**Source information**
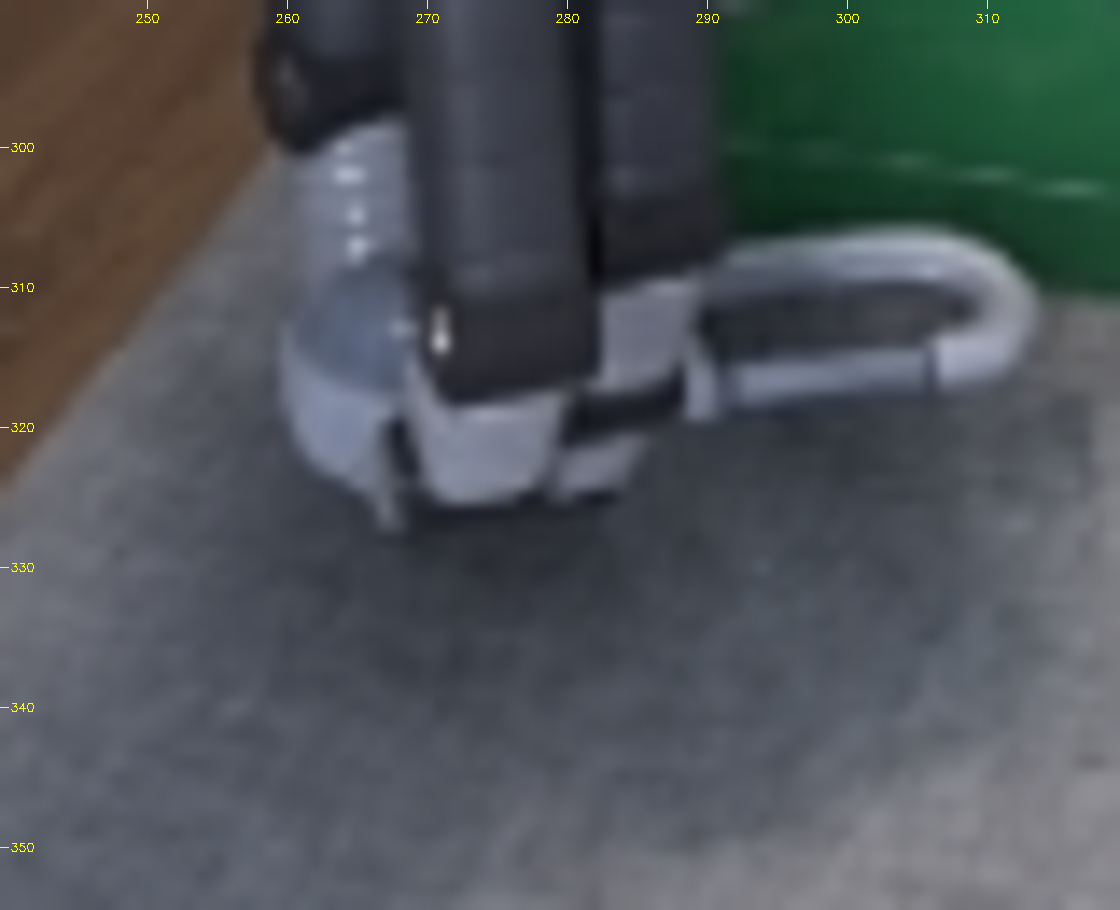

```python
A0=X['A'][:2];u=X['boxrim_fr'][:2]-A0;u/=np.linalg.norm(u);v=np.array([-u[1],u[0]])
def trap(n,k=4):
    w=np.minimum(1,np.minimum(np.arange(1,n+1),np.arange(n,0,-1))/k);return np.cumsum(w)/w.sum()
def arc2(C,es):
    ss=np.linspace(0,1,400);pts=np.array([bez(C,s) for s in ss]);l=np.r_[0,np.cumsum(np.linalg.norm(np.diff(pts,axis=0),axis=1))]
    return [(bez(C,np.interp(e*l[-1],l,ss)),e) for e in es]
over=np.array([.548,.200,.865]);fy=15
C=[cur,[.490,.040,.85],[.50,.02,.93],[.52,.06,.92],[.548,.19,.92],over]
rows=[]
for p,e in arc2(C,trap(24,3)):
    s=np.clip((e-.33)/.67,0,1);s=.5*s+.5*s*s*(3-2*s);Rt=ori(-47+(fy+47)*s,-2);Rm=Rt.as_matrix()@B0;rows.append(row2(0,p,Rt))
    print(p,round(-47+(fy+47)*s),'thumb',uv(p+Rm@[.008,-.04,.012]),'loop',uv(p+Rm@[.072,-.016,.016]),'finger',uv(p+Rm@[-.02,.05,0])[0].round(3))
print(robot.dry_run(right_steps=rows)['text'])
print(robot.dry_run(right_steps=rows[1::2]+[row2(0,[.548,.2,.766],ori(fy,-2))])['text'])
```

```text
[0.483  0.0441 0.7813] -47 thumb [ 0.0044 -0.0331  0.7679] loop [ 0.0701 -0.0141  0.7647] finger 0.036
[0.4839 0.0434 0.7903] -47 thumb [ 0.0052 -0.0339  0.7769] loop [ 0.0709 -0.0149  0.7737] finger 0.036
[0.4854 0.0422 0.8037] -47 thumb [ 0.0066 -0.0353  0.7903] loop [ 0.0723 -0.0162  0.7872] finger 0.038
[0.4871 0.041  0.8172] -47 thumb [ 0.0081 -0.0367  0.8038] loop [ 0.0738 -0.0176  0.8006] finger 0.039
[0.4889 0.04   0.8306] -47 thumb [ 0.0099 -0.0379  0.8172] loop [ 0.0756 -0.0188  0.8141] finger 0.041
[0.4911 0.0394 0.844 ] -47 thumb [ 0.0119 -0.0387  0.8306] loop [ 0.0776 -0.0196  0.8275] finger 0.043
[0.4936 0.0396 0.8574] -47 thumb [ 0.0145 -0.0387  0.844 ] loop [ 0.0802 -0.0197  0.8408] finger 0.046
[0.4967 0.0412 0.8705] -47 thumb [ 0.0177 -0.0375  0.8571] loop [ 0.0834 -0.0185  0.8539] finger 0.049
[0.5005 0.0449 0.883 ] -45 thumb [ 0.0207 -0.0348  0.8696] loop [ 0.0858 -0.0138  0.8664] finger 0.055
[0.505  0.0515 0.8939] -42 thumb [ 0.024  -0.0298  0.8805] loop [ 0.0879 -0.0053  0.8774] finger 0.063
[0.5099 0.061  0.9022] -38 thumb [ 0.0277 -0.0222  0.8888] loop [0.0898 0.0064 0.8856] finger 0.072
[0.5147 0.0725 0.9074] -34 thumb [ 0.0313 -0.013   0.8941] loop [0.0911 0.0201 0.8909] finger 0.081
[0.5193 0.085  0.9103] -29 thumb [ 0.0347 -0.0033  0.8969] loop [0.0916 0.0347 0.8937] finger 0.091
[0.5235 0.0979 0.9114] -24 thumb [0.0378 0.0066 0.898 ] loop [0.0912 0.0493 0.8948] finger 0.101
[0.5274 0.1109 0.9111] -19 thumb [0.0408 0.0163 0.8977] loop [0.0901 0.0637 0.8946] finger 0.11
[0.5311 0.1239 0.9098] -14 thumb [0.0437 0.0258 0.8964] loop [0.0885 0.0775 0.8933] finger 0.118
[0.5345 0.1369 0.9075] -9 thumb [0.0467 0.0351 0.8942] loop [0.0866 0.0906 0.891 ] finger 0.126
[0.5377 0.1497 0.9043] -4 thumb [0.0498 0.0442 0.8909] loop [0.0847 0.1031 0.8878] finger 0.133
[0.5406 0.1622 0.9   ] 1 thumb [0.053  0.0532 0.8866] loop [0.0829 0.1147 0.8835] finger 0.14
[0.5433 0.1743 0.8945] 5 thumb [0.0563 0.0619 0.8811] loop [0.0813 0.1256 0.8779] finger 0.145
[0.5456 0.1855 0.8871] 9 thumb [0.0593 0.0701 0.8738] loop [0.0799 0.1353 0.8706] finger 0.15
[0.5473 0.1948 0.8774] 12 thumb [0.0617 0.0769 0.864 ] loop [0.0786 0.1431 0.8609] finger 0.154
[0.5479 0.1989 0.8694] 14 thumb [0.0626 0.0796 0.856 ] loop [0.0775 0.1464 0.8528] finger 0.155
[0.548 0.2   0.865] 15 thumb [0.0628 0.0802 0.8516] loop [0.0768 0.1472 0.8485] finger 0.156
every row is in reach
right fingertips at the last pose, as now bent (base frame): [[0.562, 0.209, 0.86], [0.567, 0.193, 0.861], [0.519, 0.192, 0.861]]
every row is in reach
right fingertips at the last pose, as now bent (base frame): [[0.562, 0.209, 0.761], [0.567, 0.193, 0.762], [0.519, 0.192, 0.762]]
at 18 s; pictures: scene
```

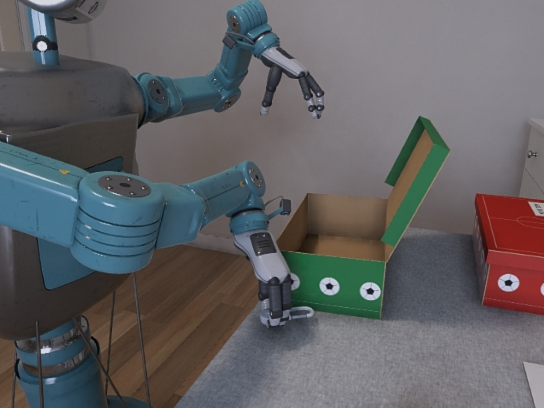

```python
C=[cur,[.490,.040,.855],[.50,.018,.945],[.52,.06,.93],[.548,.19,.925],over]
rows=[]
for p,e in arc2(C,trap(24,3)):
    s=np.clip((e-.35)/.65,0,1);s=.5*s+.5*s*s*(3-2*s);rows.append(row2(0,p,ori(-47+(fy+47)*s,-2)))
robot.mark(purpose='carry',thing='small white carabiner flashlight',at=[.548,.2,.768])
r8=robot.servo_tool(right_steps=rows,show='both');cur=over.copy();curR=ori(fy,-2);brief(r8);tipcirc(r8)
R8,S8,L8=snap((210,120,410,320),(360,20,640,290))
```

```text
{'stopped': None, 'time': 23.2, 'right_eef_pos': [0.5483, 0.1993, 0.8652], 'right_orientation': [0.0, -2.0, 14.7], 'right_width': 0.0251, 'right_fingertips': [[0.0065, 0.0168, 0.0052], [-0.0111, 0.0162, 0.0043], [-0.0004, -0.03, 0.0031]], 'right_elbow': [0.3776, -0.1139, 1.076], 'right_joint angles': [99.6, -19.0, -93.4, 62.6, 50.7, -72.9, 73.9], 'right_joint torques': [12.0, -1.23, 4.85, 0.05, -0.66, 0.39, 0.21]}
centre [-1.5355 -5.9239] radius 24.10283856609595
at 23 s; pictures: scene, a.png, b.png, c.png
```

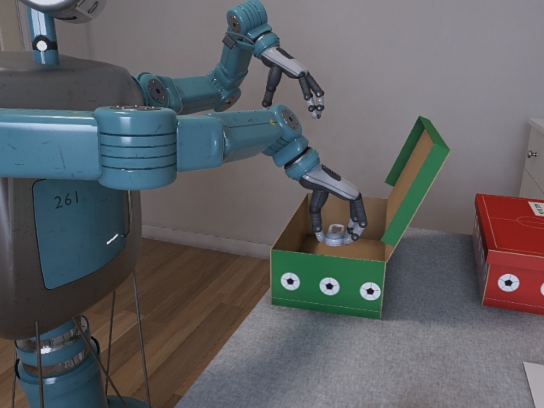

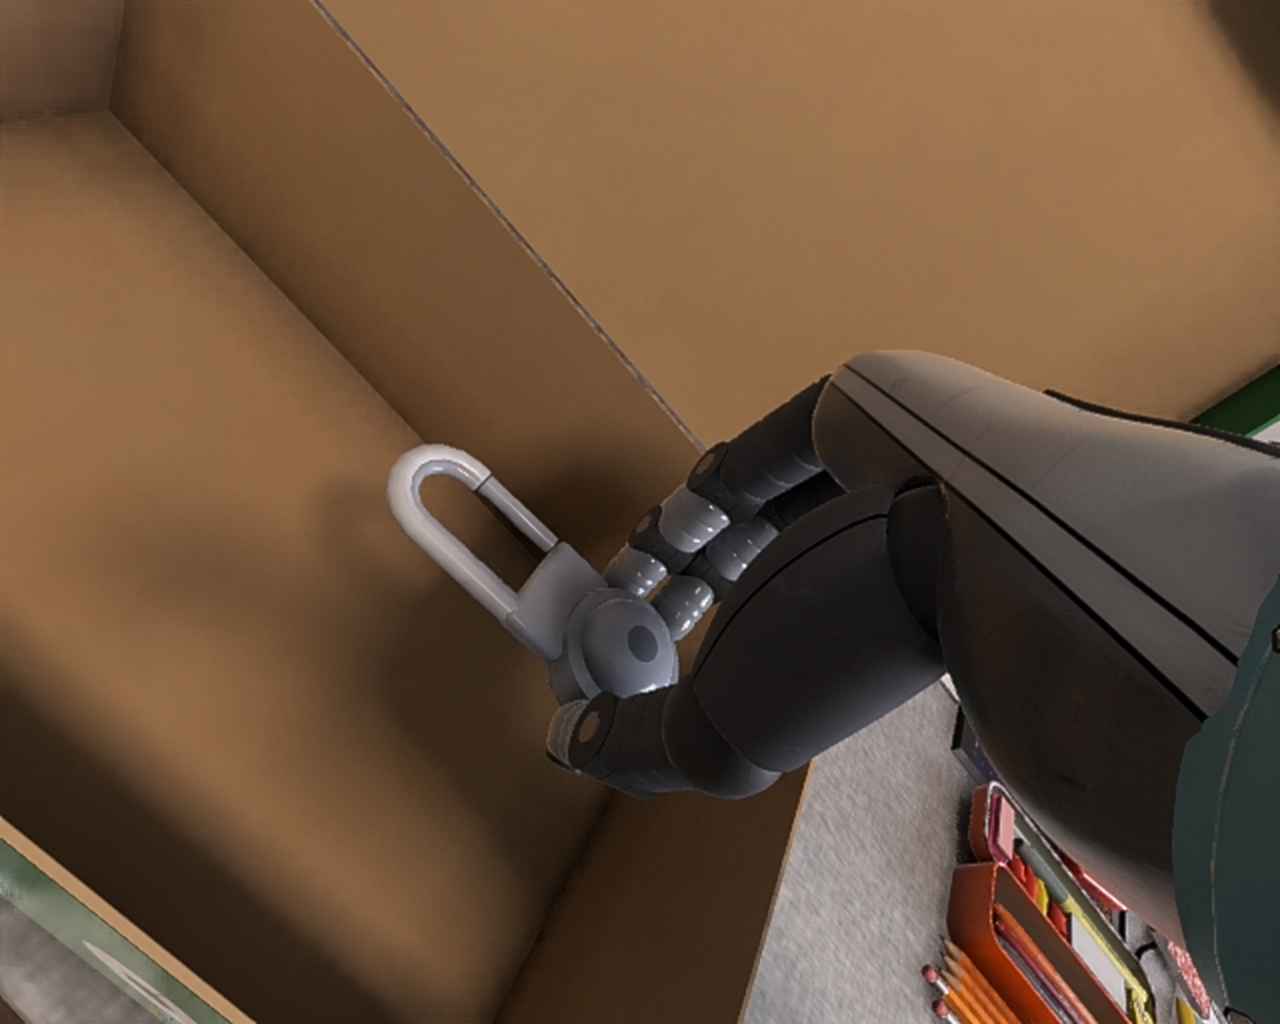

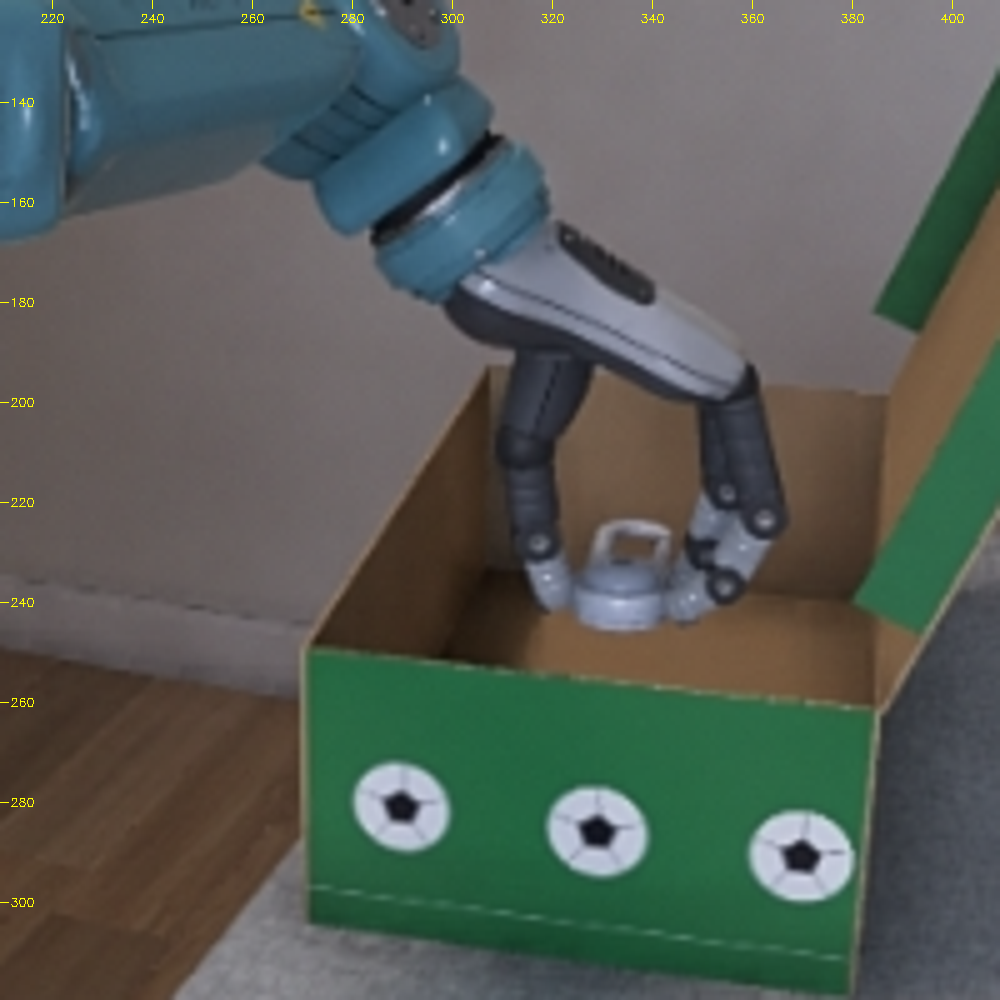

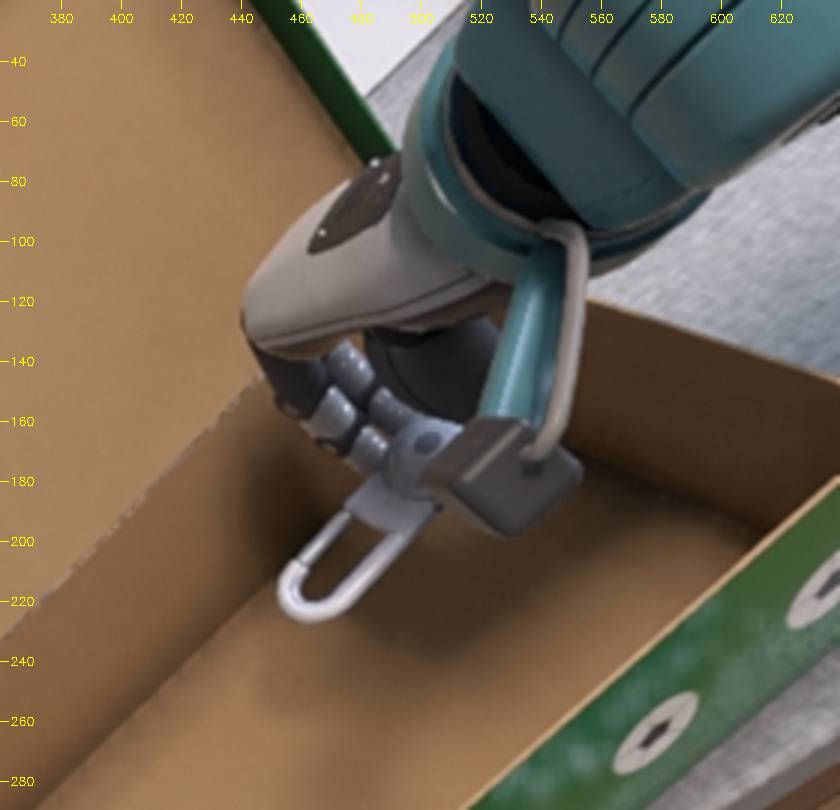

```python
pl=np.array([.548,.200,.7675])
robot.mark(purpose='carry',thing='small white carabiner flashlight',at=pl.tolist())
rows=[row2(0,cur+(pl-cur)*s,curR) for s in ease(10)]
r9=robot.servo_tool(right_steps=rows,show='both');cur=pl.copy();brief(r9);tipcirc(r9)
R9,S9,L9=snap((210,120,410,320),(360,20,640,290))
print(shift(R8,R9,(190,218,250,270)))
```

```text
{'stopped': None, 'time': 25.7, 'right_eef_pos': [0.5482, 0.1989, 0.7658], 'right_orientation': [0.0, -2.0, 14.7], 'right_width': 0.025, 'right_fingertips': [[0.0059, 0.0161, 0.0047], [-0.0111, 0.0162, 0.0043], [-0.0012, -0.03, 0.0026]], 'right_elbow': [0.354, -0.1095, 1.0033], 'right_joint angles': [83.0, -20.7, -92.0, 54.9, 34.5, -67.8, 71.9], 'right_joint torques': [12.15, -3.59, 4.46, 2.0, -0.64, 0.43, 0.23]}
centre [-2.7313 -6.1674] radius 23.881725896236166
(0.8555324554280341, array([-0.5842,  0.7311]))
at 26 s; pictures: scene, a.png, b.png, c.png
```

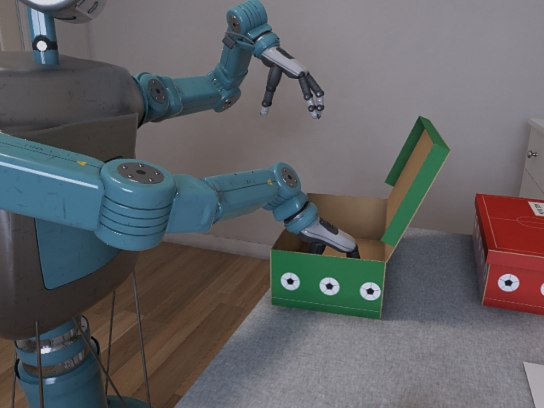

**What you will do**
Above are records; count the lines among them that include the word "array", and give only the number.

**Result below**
5